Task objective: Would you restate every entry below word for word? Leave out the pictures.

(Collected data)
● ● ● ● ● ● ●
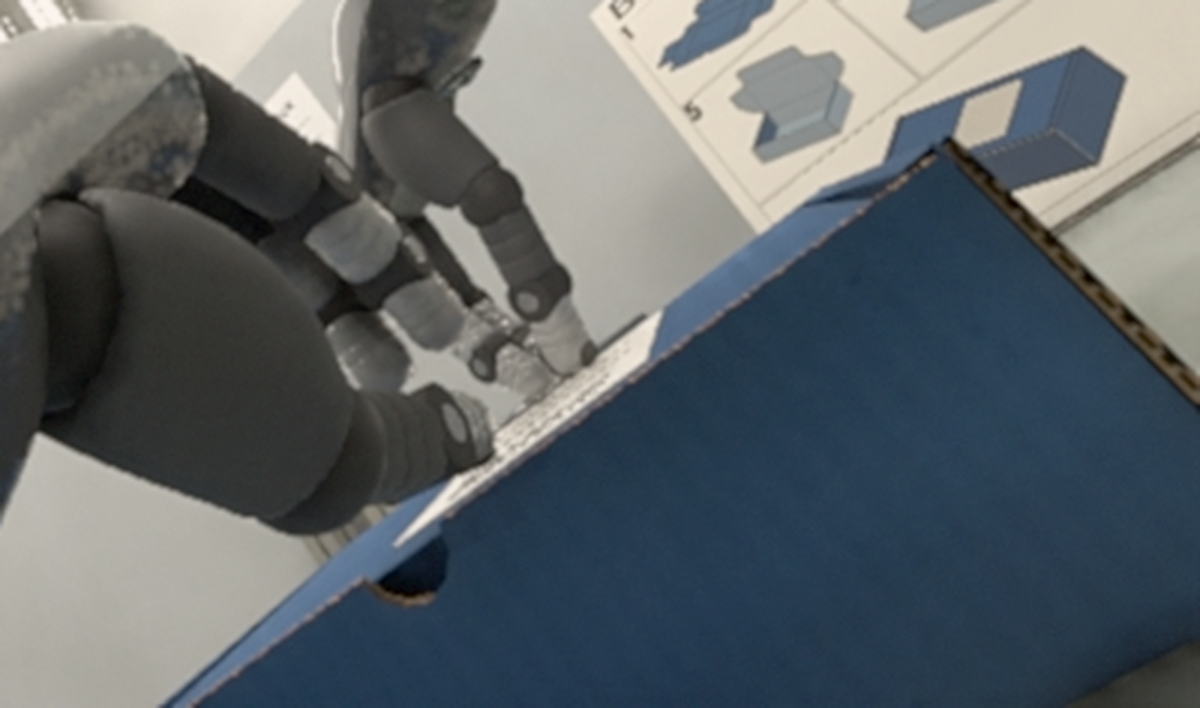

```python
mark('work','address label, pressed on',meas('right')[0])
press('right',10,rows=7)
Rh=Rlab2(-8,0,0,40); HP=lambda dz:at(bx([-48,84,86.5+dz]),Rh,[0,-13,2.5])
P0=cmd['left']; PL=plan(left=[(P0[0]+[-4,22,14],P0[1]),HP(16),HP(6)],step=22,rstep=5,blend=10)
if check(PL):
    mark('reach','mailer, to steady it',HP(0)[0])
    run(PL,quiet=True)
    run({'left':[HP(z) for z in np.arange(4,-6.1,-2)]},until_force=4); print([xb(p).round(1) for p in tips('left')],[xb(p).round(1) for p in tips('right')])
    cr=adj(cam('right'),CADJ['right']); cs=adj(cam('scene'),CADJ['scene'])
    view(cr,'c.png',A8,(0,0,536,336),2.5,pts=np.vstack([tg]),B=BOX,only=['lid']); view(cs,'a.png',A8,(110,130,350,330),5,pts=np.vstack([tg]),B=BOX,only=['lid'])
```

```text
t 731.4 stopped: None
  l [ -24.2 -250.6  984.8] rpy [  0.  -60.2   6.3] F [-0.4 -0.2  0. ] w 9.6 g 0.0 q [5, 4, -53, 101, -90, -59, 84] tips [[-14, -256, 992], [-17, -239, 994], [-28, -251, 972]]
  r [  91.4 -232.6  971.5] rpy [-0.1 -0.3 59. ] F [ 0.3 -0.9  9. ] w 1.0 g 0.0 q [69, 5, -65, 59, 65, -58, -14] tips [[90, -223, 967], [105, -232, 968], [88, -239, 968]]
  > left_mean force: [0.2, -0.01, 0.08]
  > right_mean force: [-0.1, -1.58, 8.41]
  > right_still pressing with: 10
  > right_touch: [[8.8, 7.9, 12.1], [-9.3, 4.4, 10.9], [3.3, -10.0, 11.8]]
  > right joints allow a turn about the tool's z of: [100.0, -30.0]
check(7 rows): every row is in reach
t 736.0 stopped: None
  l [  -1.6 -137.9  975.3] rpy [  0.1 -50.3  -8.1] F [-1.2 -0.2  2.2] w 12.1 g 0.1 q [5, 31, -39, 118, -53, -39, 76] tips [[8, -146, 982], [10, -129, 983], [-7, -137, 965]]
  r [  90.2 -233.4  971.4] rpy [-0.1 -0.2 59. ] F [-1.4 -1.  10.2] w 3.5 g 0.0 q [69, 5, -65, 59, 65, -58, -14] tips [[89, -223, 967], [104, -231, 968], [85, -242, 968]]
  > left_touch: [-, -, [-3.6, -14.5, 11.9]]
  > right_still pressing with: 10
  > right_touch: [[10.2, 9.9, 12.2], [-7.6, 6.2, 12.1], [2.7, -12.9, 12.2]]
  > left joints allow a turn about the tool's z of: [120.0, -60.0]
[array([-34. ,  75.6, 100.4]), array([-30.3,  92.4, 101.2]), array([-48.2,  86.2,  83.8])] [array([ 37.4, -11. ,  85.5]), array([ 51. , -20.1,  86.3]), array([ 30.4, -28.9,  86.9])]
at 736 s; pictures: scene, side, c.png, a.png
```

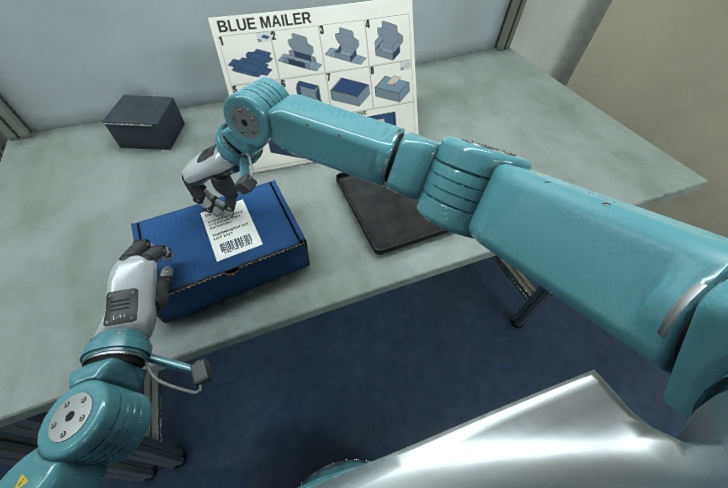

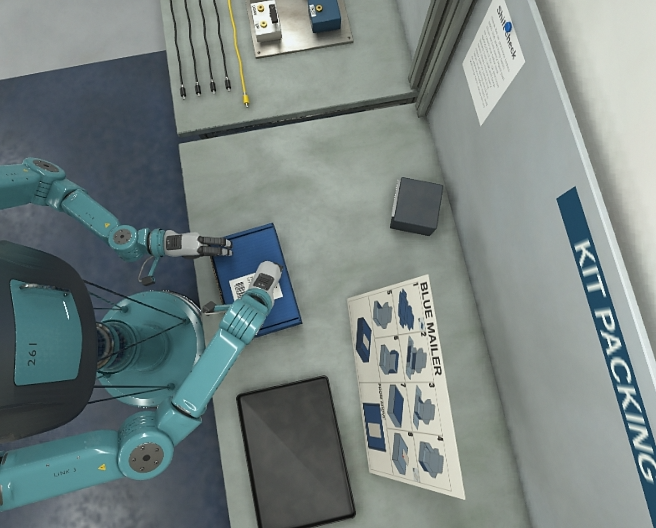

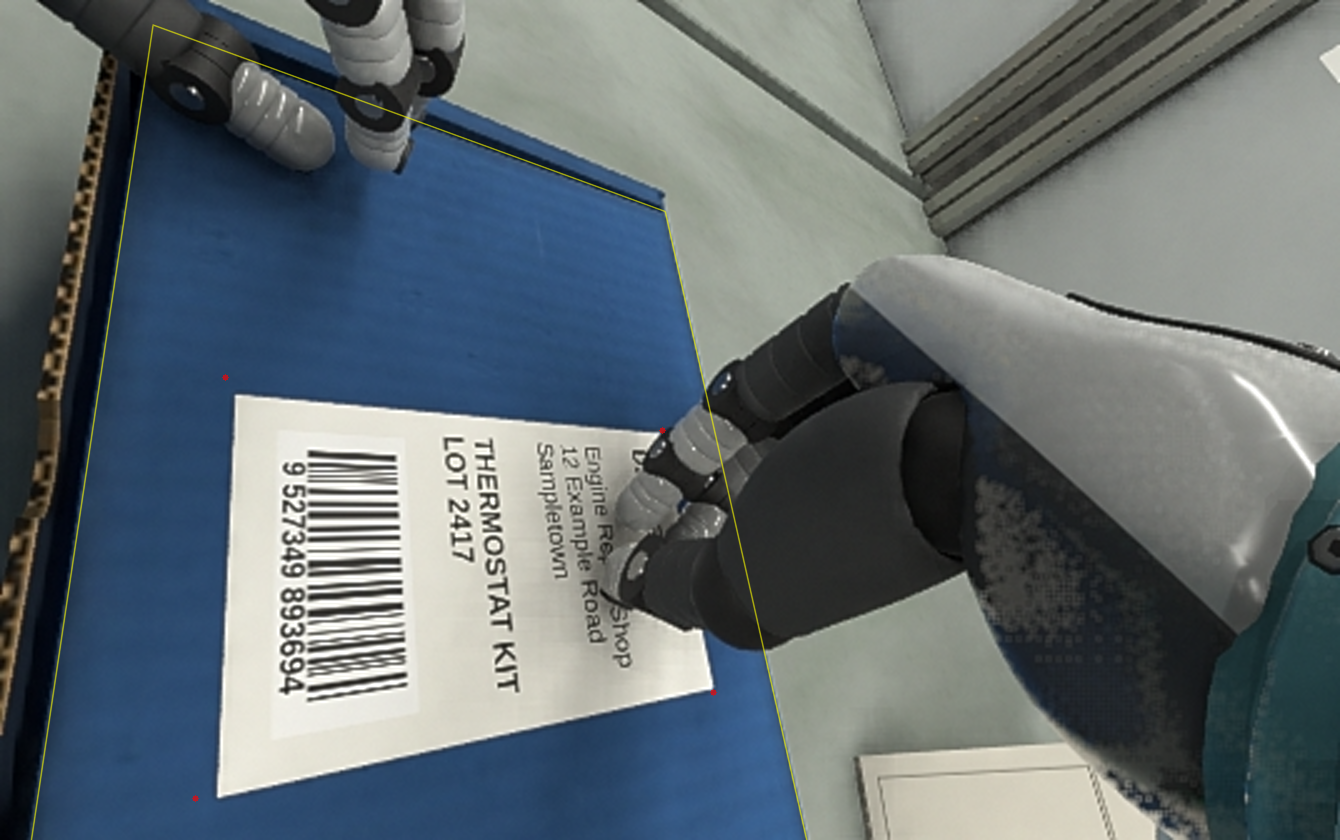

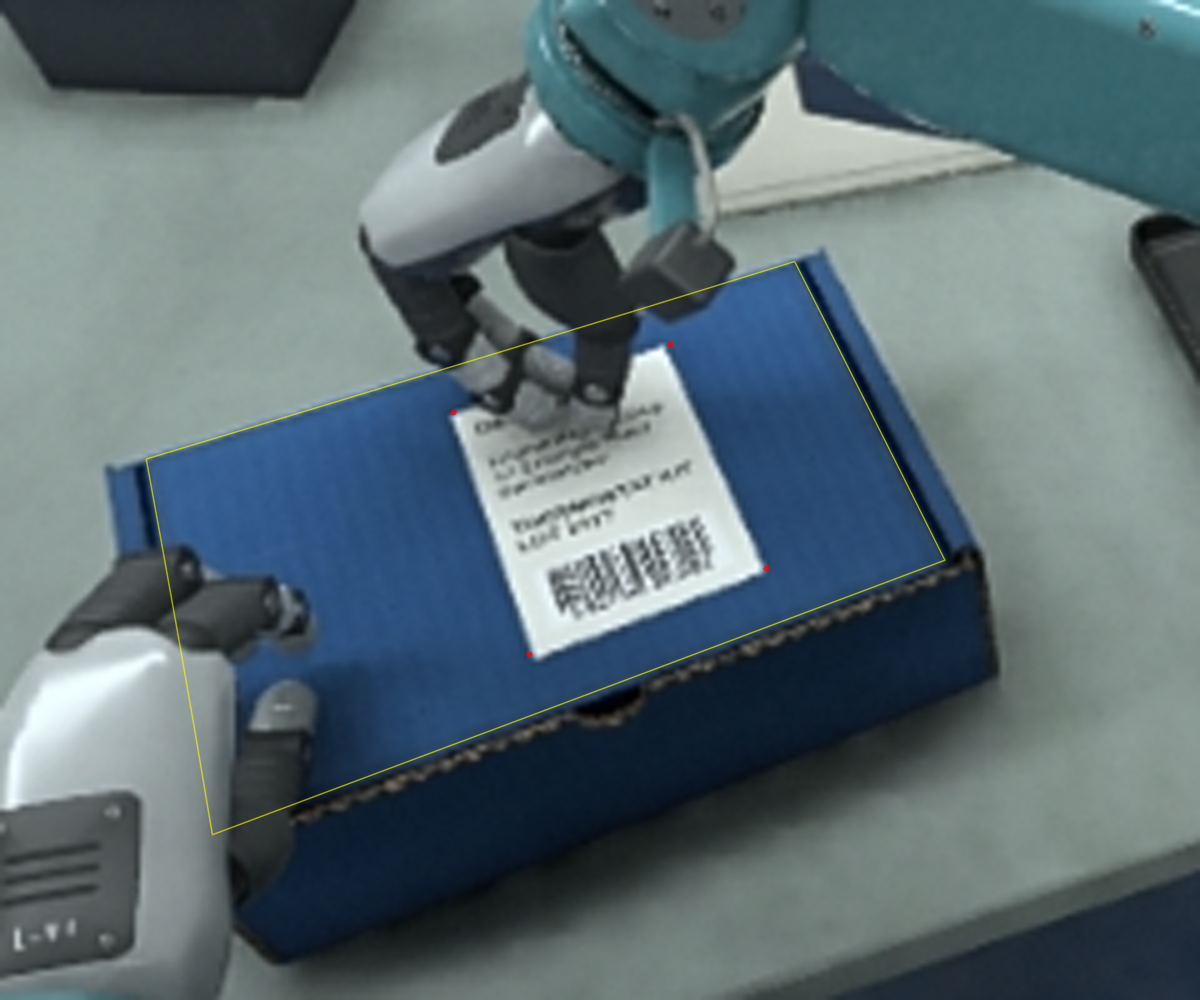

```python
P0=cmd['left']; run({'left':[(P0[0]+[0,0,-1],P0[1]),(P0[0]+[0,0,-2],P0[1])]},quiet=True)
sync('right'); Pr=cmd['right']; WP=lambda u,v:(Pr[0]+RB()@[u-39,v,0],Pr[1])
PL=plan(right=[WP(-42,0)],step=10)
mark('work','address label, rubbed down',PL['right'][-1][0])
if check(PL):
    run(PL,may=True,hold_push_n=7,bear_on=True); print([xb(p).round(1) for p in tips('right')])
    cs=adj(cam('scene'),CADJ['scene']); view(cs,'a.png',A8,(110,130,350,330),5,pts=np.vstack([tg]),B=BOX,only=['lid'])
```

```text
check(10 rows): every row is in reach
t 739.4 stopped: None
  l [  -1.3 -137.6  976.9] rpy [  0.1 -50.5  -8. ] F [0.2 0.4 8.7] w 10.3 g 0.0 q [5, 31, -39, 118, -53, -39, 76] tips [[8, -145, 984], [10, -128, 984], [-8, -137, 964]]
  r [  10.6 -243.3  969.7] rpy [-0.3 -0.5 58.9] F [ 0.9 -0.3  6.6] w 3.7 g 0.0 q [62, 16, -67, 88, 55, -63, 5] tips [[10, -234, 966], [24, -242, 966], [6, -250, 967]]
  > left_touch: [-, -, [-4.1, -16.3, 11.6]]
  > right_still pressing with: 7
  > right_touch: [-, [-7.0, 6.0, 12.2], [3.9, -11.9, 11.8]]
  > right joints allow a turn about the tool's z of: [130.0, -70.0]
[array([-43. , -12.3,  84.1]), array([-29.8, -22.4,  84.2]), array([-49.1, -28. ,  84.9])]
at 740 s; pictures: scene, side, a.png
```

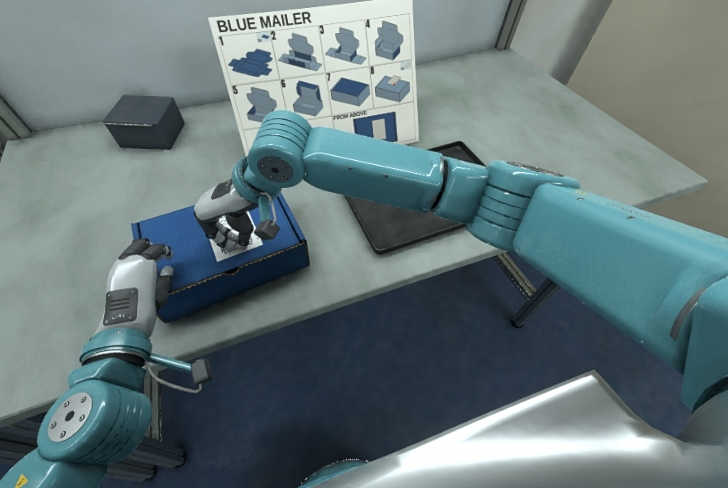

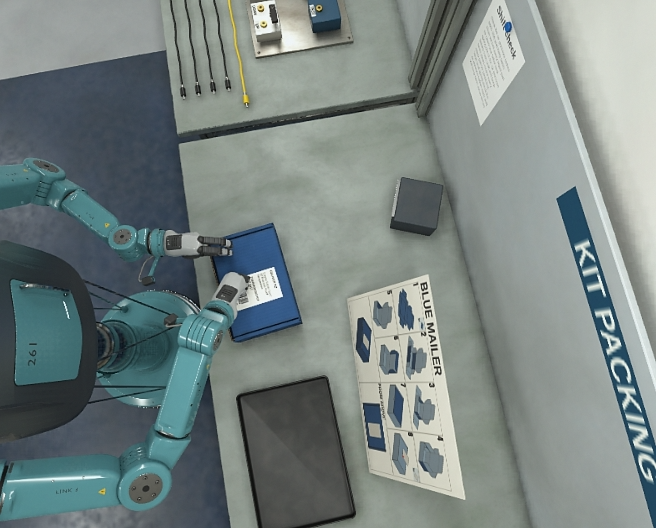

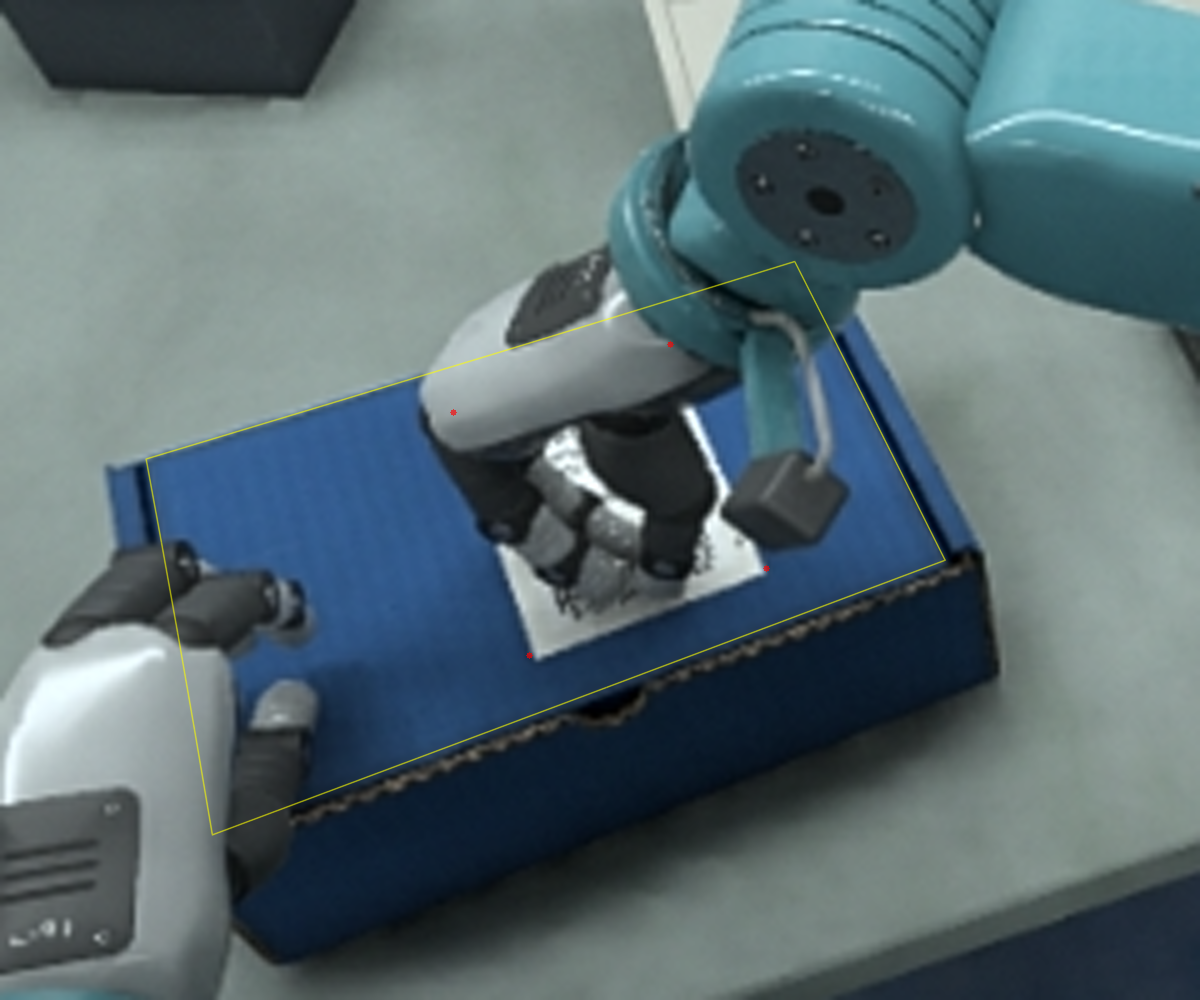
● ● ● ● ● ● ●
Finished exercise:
```python
mark('work','address label, pressed on',meas('right')[0])
press('right',10,rows=7)
Rh=Rlab2(-8,0,0,40); HP=lambda dz:at(bx([-48,84,86.5+dz]),Rh,[0,-13,2.5])
P0=cmd['left']; PL=plan(left=[(P0[0]+[-4,22,14],P0[1]),HP(16),HP(6)],step=22,rstep=5,blend=10)
if check(PL):
    mark('reach','mailer, to steady it',HP(0)[0])
    run(PL,quiet=True)
    run({'left':[HP(z) for z in np.arange(4,-6.1,-2)]},until_force=4); print([xb(p).round(1) for p in tips('left')],[xb(p).round(1) for p in tips('right')])
    cr=adj(cam('right'),CADJ['right']); cs=adj(cam('scene'),CADJ['scene'])
    view(cr,'c.png',A8,(0,0,536,336),2.5,pts=np.vstack([tg]),B=BOX,only=['lid']); view(cs,'a.png',A8,(110,130,350,330),5,pts=np.vstack([tg]),B=BOX,only=['lid'])
```

```text
t 731.4 stopped: None
  l [ -24.2 -250.6  984.8] rpy [  0.  -60.2   6.3] F [-0.4 -0.2  0. ] w 9.6 g 0.0 q [5, 4, -53, 101, -90, -59, 84] tips [[-14, -256, 992], [-17, -239, 994], [-28, -251, 972]]
  r [  91.4 -232.6  971.5] rpy [-0.1 -0.3 59. ] F [ 0.3 -0.9  9. ] w 1.0 g 0.0 q [69, 5, -65, 59, 65, -58, -14] tips [[90, -223, 967], [105, -232, 968], [88, -239, 968]]
  > left_mean force: [0.2, -0.01, 0.08]
  > right_mean force: [-0.1, -1.58, 8.41]
  > right_still pressing with: 10
  > right_touch: [[8.8, 7.9, 12.1], [-9.3, 4.4, 10.9], [3.3, -10.0, 11.8]]
  > right joints allow a turn about the tool's z of: [100.0, -30.0]
check(7 rows): every row is in reach
t 736.0 stopped: None
  l [  -1.6 -137.9  975.3] rpy [  0.1 -50.3  -8.1] F [-1.2 -0.2  2.2] w 12.1 g 0.1 q [5, 31, -39, 118, -53, -39, 76] tips [[8, -146, 982], [10, -129, 983], [-7, -137, 965]]
  r [  90.2 -233.4  971.4] rpy [-0.1 -0.2 59. ] F [-1.4 -1.  10.2] w 3.5 g 0.0 q [69, 5, -65, 59, 65, -58, -14] tips [[89, -223, 967], [104, -231, 968], [85, -242, 968]]
  > left_touch: [-, -, [-3.6, -14.5, 11.9]]
  > right_still pressing with: 10
  > right_touch: [[10.2, 9.9, 12.2], [-7.6, 6.2, 12.1], [2.7, -12.9, 12.2]]
  > left joints allow a turn about the tool's z of: [120.0, -60.0]
[array([-34. ,  75.6, 100.4]), array([-30.3,  92.4, 101.2]), array([-48.2,  86.2,  83.8])] [array([ 37.4, -11. ,  85.5]), array([ 51. , -20.1,  86.3]), array([ 30.4, -28.9,  86.9])]
at 736 s; pictures: scene, side, c.png, a.png
```





```python
P0=cmd['left']; run({'left':[(P0[0]+[0,0,-1],P0[1]),(P0[0]+[0,0,-2],P0[1])]},quiet=True)
sync('right'); Pr=cmd['right']; WP=lambda u,v:(Pr[0]+RB()@[u-39,v,0],Pr[1])
PL=plan(right=[WP(-42,0)],step=10)
mark('work','address label, rubbed down',PL['right'][-1][0])
if check(PL):
    run(PL,may=True,hold_push_n=7,bear_on=True); print([xb(p).round(1) for p in tips('right')])
    cs=adj(cam('scene'),CADJ['scene']); view(cs,'a.png',A8,(110,130,350,330),5,pts=np.vstack([tg]),B=BOX,only=['lid'])
```

```text
check(10 rows): every row is in reach
t 739.4 stopped: None
  l [  -1.3 -137.6  976.9] rpy [  0.1 -50.5  -8. ] F [0.2 0.4 8.7] w 10.3 g 0.0 q [5, 31, -39, 118, -53, -39, 76] tips [[8, -145, 984], [10, -128, 984], [-8, -137, 964]]
  r [  10.6 -243.3  969.7] rpy [-0.3 -0.5 58.9] F [ 0.9 -0.3  6.6] w 3.7 g 0.0 q [62, 16, -67, 88, 55, -63, 5] tips [[10, -234, 966], [24, -242, 966], [6, -250, 967]]
  > left_touch: [-, -, [-4.1, -16.3, 11.6]]
  > right_still pressing with: 7
  > right_touch: [-, [-7.0, 6.0, 12.2], [3.9, -11.9, 11.8]]
  > right joints allow a turn about the tool's z of: [130.0, -70.0]
[array([-43. , -12.3,  84.1]), array([-29.8, -22.4,  84.2]), array([-49.1, -28. ,  84.9])]
at 740 s; pictures: scene, side, a.png
```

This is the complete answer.